Sebelumnya diberitakan Pengurus Wilayah Nahdlatul Ulama Daerah Istimewa Yogyakarta (PWNU DIY) mengutus Lembaga Penyuluh dan Bantuan Hukum (LPBH) Nahdlatul Ulama (NU) Gunungkidul untuk menemui pimpinan jamaah Aolia dan bertabayun dengan KH Ibnu Hajar Pranolo (Mbah Benu) di kediamannya, di Padukuhan Panggang III, Kelurahan Giriharjo, Panggang, Kabupaten Gunungkidul, Ahad (7/4/24).


Tabayun ini dilakukan setelah viralnya video Mbah Benu yang mengaku menelepon Allah swt untuk penentuan 1 Syawal 1445 H.


Dalam pertemuan itu, Mbah Benu menyatakan berkomitmen kembali kepada ajaran al-haq, yaitu ajaran yang bersumber Al-Qur'an dan hadist.

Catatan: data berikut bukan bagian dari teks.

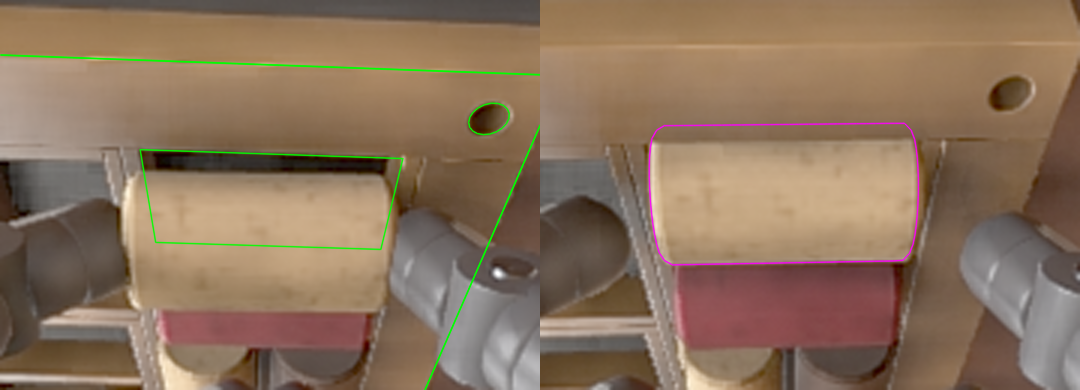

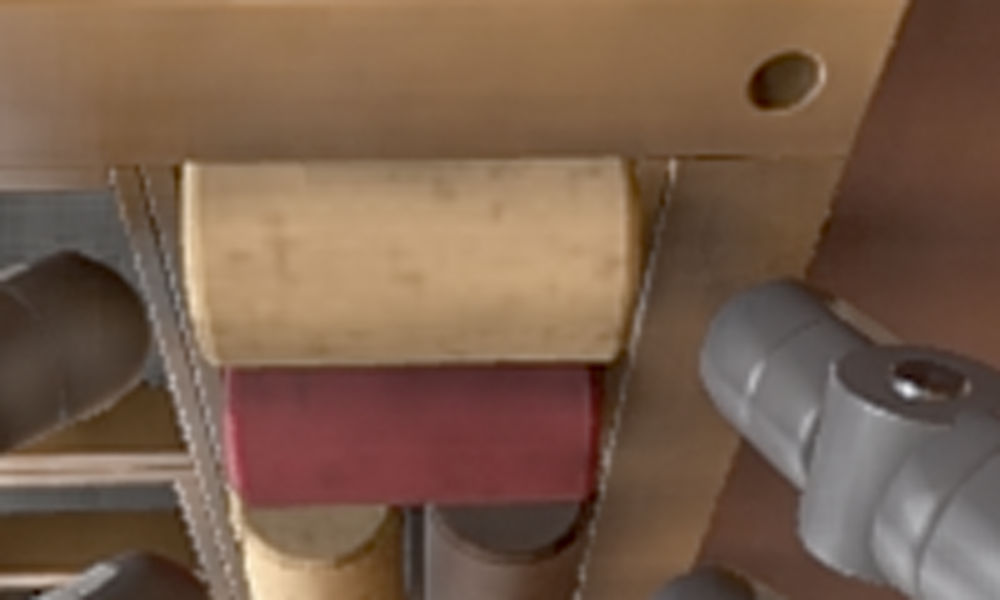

Mbah Benu juga sudah menyatakan akan tetap berkomitmen untuk menjaga persatuan dan keutuhan NKRI tanpa membuat ucapan dan tindakan yang kontroversial.

 

Menanggapi viralnya pernyataan Mbah Benu, Ketua Pengurus Besar Nahdlatul Ulama (PBNU) KH Ahmad Fahrur Rozi atau Gus Fahrur berharap semua umat Islam khususnya tokoh agama harus beribadah sesuai ajaran agama Islam yang benar, menggunakan ilmu, dan akal sehat.


"Tidak boleh mempermainkan ajaran agama Islam termasuk berdalih telah berbicara langsung dengan Allah swt," kata Gus Fahrur, Sabtu (6/4/2024).


Menurut Gus Fahrur, seseorang tidak bisa secara asal-asalan mengaku sudah berkomunikasi langsung dengan Gusti Allah. "Pengakuan semacam itu tidak sah dan tidak boleh dijadikan dasar tuntunan agama," tegasnya.


Ibadah dalam Islam, lanjutnya, harus sesuai tuntunan syariat yang dipahami dengan ilmu-ilmu standar ajaran agama Islam yang sudah jelas dalil-dalilnya dan garis-garisnya.